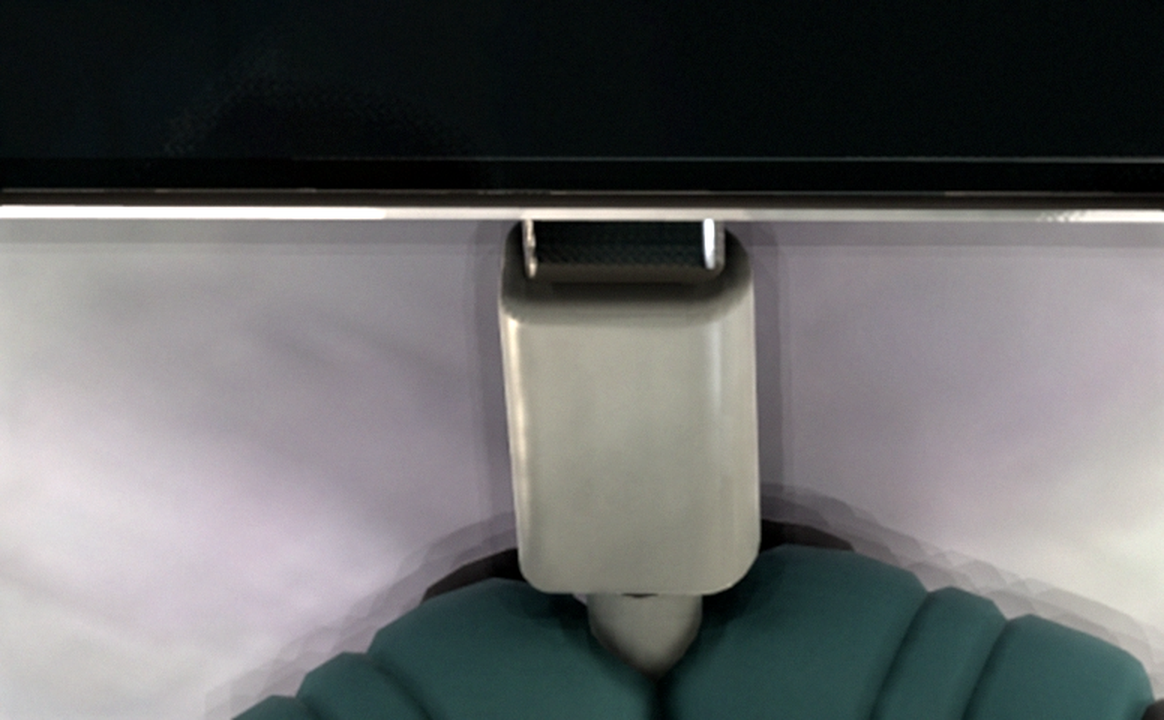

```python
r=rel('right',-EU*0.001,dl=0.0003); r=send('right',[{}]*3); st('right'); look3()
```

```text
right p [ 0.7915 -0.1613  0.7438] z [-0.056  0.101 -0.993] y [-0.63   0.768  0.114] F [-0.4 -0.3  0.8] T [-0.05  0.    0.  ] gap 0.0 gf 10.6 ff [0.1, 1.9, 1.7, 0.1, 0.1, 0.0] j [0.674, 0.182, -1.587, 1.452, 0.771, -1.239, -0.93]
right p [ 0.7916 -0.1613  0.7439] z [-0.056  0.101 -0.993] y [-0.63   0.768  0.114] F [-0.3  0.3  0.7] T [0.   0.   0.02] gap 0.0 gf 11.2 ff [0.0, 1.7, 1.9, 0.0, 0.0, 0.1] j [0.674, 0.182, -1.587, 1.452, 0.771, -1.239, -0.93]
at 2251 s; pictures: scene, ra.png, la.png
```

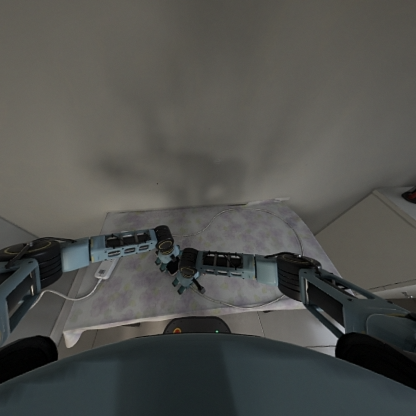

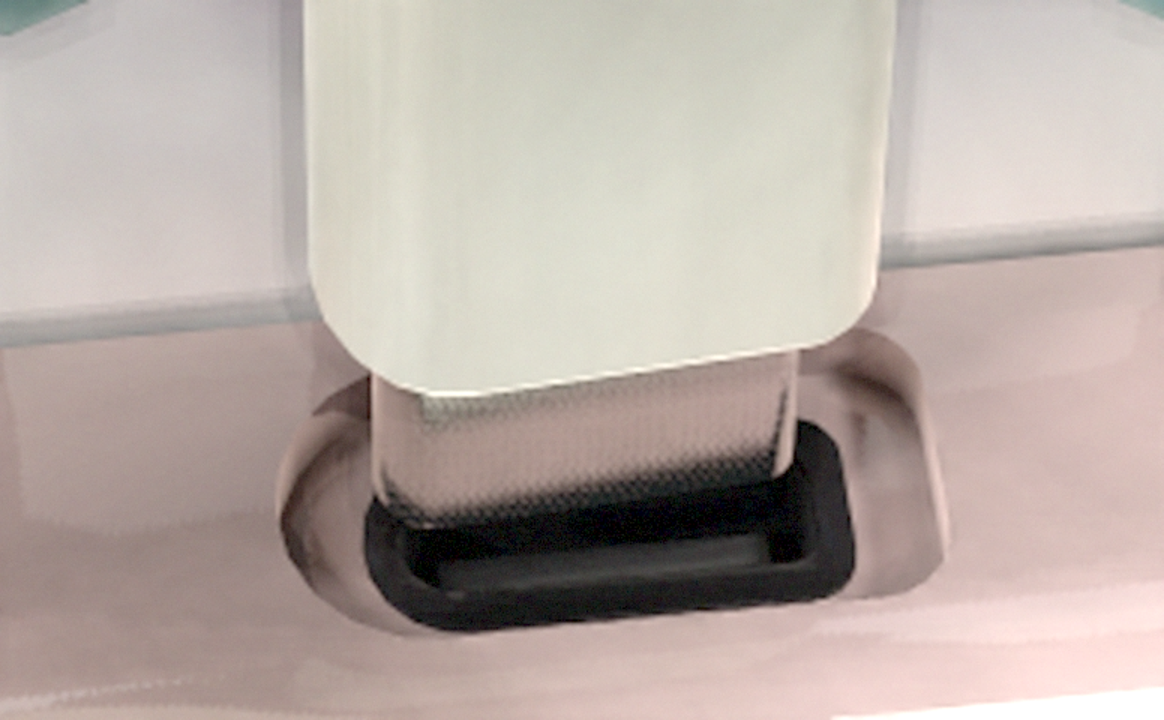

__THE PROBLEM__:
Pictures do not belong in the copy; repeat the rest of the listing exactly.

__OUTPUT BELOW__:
```python
r=rel('right',-EU*0.001,dl=0.0003); r=send('right',[{}]*3); st('right'); look3()
```

```text
right p [ 0.7915 -0.1613  0.7438] z [-0.056  0.101 -0.993] y [-0.63   0.768  0.114] F [-0.4 -0.3  0.8] T [-0.05  0.    0.  ] gap 0.0 gf 10.6 ff [0.1, 1.9, 1.7, 0.1, 0.1, 0.0] j [0.674, 0.182, -1.587, 1.452, 0.771, -1.239, -0.93]
right p [ 0.7916 -0.1613  0.7439] z [-0.056  0.101 -0.993] y [-0.63   0.768  0.114] F [-0.3  0.3  0.7] T [0.   0.   0.02] gap 0.0 gf 11.2 ff [0.0, 1.7, 1.9, 0.0, 0.0, 0.1] j [0.674, 0.182, -1.587, 1.452, 0.771, -1.239, -0.93]
at 2251 s; pictures: scene, ra.png, la.png
```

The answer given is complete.